Lasker knew that whoever was pulling the strings, whether it was the Pentad or Agent Bertok freelancing—or both—the effect was paralyzing the Bureau’s ability to go after them. That the FBI might be assassinating its enemies and blaming the killings on a fictitious group of terrorists was a ridiculous notion, but if the information about the Glock 22, the gun the Bureau had issued Bertok, became public, it might not seem so far-fetched.
At each of the crime scenes, a folded piece of paper with the same two words, “Rubaco Pentad,” had been left on the victim’s chest. Since “pentad” is defined as a group of five, the press felt safe in concluding that some sort of small domestic terrorism cell was committing the murders. And “Rubaco,” they decided, was an amalgam of Ruby Ridge and Waco, two of the FBI’s most enduring black eyes, especially among the more radical antigovernment groups, most of which would list the FBI as first-strike targets.
Seeking to further sensationalize the case, the press drew a more abstract but marketable conclusion: that each of the three known victims, because of his or her individual history with the Bureau, could be considered an enemy of the FBI. However, the two assumptions collectively formed a paradox. If the Rubaco Pentad were committing murders to save the world from the FBI, then why was it killing individuals who shared the same beliefs?
Because of the monetary demand, Lasker had initially assumed it was just another extortion with a different coat of paint, and it had been handled as such. Terrorists who demanded money were simply extortionists no matter what kind of rhetoric accompanied their demands.

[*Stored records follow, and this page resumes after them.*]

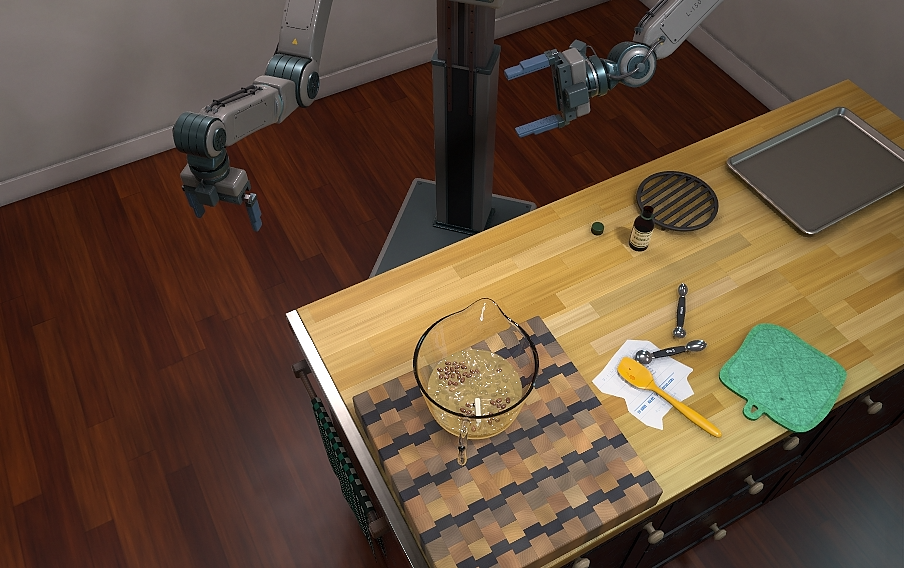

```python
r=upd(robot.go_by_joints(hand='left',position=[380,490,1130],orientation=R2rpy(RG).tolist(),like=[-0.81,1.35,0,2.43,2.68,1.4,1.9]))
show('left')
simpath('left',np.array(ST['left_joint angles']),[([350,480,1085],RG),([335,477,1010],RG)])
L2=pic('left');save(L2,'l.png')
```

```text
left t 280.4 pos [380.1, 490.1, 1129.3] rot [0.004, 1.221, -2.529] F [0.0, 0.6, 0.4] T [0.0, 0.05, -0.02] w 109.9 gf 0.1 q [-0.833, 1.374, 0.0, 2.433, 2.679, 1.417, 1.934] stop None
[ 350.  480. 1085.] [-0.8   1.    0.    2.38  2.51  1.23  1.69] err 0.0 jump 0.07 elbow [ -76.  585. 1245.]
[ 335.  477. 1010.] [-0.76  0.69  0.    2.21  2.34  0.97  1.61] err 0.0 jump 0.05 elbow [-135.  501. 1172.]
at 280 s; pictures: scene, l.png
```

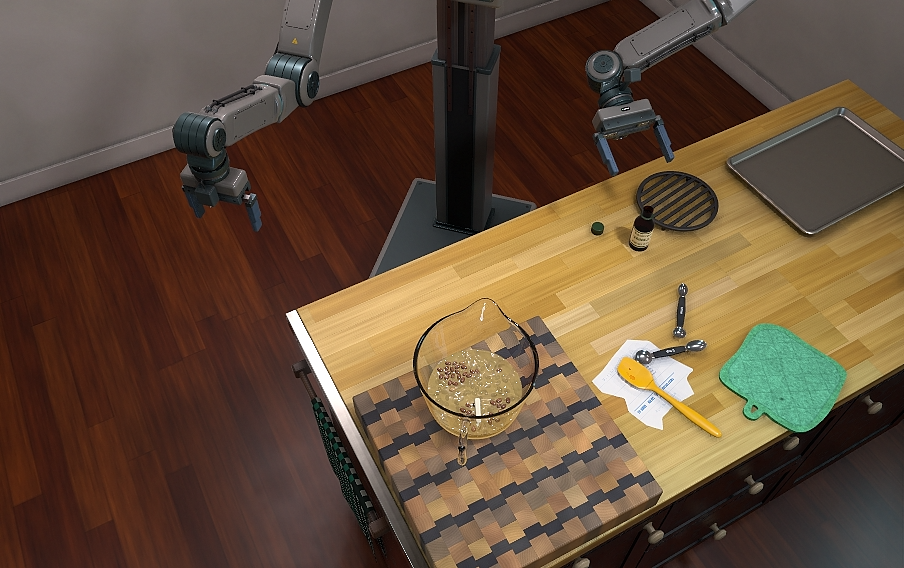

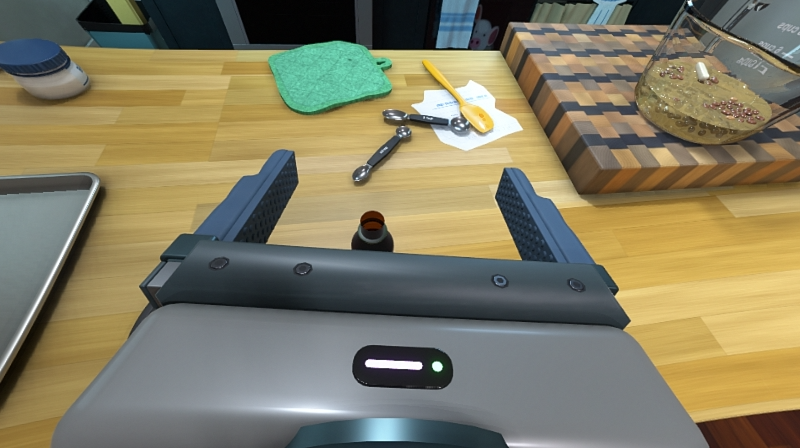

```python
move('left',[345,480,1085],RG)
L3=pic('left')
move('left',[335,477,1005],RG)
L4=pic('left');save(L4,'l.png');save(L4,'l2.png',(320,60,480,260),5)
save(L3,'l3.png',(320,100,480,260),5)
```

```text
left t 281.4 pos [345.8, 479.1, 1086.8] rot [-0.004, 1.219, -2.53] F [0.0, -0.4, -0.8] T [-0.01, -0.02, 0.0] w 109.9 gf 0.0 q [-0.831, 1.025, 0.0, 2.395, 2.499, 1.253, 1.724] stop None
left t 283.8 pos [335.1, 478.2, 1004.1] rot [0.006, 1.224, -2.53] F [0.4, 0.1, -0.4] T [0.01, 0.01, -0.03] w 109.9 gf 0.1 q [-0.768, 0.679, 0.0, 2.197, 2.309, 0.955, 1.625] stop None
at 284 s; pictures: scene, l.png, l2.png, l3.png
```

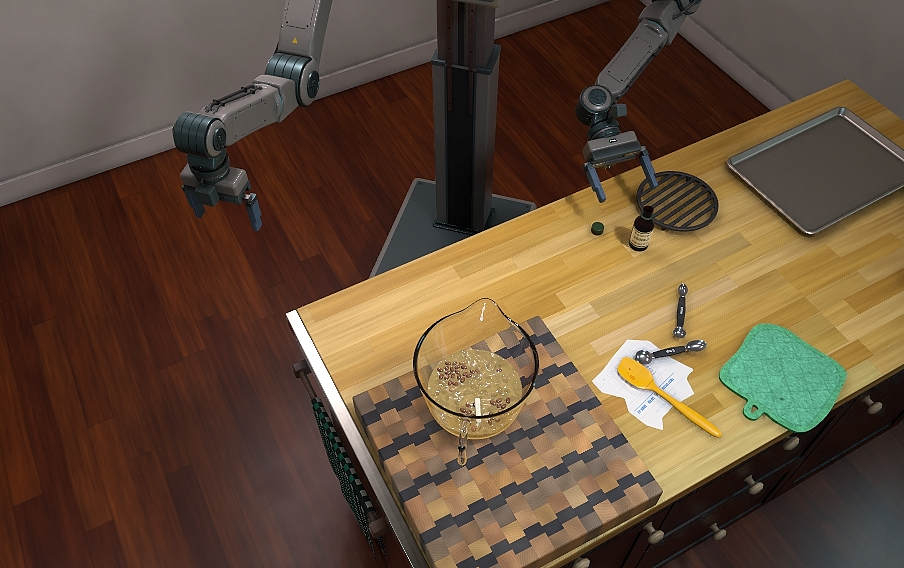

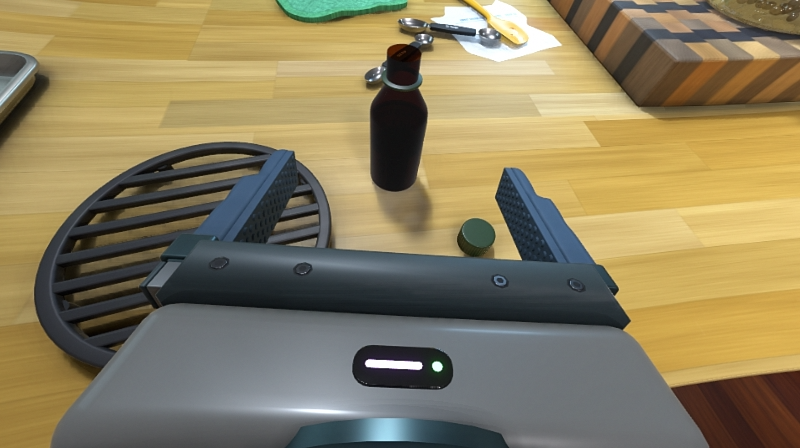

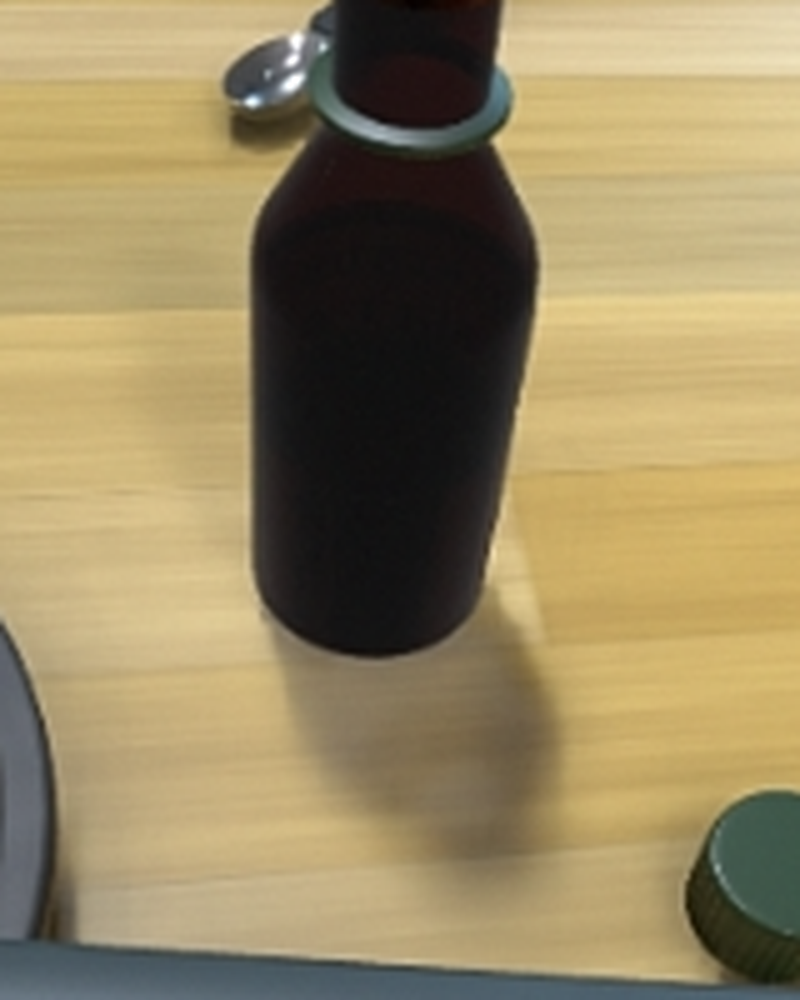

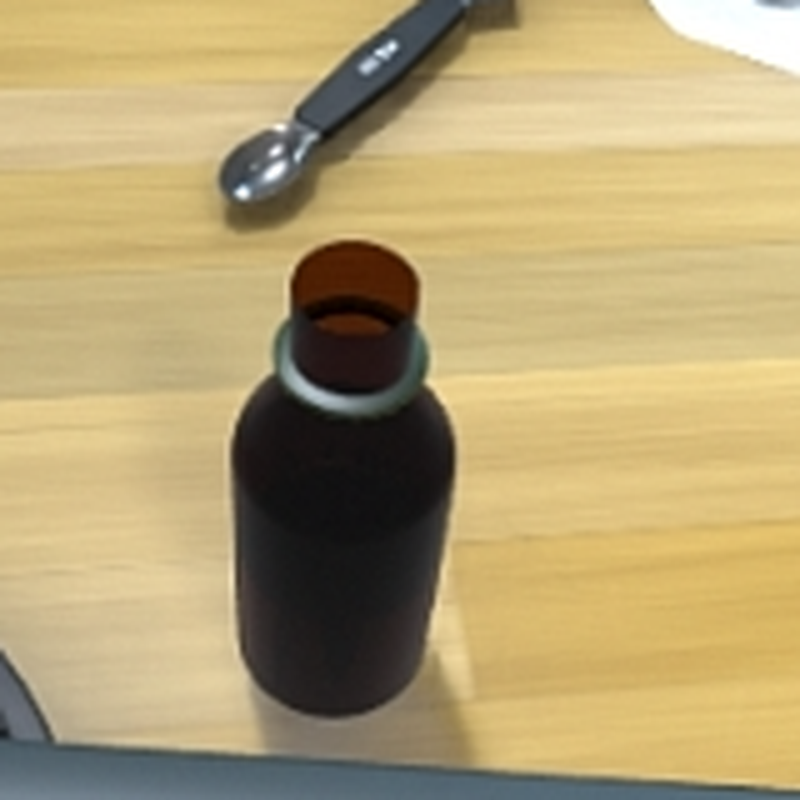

But after they left the hundred-dollar bills lying around Dan West’s body, their long-range plans for the money suddenly seemed a more ominous possibility. If they were legitimate terrorists, there would be, as they had warned in their first demand letter, an irresistible irony to the idea of using secretly paid FBI money to commit mass murder, something for which the public would never forgive the Bureau.